Workers are tired, lighting changes during shifts, and small factories don’t have the thousands of labeled images needed to train modern AI models. Most can’t even afford GPUs or specialized cameras.
This tool starts with a “golden reference image” – a high-quality photo of what the perfect product looks like. Every new product in the line is compared to this one image. Before comparison, the system adjusts each new product to exactly match the reference, using a technique called ECC alignment. Simply put, it “aligns” the new photo with the perfect one until every pixel clicks into place. It can automatically correct small rotations or tilts, so factories don’t need precision jigs or robotic arms.
The researchers say the idea came from watching small and medium-sized industries struggle with quality controls. Even when companies install AI systems, they become expensive and time-consuming to maintain because models need to be retrained whenever the product design changes or new defects appear.
The IIIT-B team wanted something simple—a tool that workers could understand, run on a basic computer, and not break when the lighting changed. Their biggest challenges included stabilizing ECC alignment for noisy textures, designing an anti-noise mask that works on reflective surfaces, and making sure the final output is easy to interpret for factory workers.
During alignment, the system also learns the natural behavior of the camera, its grain, small vibrations, sensor noise, and what reflections look like on that surface. This becomes the basic noise mask that tells the software what is normal for the camera and what is a real glitch. This is crucial because cheap cameras often produce false alarms when the light shifts slightly or when metal surfaces reflect differently. The basic mask filters out such problems.
Once the alignment is done, the system increases the brightness using CLAHE (a method that equalizes illumination), subtracts one image from the other pixel by pixel, checks how structurally similar they are, and then highlights only the differences that matter. These differences are displayed as a color-coded fault map, so even non-technical factory personnel can easily understand where the fault is.
Thanks to this careful filtering, the tool can pick up defects as small as a few pixels, even those that the human eye might miss. Works on flat parts, slightly curved surfaces, metals, reflective or semi-reflective materials and parts that move slightly on conveyor belts.

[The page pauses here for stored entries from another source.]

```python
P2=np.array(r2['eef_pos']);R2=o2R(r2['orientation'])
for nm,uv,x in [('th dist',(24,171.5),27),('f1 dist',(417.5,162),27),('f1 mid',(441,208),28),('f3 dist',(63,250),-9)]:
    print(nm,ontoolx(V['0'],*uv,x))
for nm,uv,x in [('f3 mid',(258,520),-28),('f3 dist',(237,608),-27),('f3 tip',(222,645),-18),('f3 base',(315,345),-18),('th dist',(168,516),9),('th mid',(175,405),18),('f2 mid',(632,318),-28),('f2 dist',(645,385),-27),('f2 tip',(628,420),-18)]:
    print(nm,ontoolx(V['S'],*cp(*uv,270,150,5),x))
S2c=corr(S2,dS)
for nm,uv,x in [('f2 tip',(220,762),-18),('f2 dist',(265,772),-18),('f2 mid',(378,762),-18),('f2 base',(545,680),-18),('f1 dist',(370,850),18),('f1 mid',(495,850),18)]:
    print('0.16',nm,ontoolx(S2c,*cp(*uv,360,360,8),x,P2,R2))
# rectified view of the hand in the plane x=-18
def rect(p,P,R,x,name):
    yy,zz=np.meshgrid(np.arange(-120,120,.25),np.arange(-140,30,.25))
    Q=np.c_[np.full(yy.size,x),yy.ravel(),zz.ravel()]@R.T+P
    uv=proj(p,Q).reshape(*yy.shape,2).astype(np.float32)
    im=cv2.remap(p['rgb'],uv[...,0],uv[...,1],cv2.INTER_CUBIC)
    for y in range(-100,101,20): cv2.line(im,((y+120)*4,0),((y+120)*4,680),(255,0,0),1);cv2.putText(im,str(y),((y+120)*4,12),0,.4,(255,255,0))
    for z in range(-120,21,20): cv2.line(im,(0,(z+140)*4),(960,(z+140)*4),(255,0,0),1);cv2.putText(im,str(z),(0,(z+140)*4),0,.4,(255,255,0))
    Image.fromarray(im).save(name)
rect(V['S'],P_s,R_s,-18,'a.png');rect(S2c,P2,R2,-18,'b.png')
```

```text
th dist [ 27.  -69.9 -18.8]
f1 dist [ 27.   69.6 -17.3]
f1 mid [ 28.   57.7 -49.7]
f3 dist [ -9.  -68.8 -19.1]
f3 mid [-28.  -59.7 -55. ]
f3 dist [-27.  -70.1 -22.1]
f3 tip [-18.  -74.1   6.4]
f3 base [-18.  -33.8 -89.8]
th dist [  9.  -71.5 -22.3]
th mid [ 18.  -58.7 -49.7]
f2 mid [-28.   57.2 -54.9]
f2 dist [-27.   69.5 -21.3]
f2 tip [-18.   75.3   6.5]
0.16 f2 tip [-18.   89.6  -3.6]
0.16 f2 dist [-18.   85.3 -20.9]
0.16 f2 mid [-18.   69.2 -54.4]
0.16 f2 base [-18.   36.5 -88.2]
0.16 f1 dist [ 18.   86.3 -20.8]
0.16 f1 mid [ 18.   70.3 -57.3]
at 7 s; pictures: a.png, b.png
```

Factories can detect multiple types of defects at once, including scratches, dents, foreign particles, texture irregularities, shape mismatches, or rotational errors.
The tool was tested on different product categories under different lighting conditions. According to the team, it consistently achieves up to 98% accuracy with low false alarms and processes each image in less than 13 seconds on a regular CPU. No GPU needed and no AI retraining ever needed. The stringency can be adjusted depending on how sensitive the factory requires detection, helping to avoid unnecessary rejection of good items.
They believe this tool can help the industry reduce inspection times, reduce waste and make quality control more predictable. It also brings advanced automation within reach for small and medium-sized industries that often cannot afford deep learning-based inspection systems.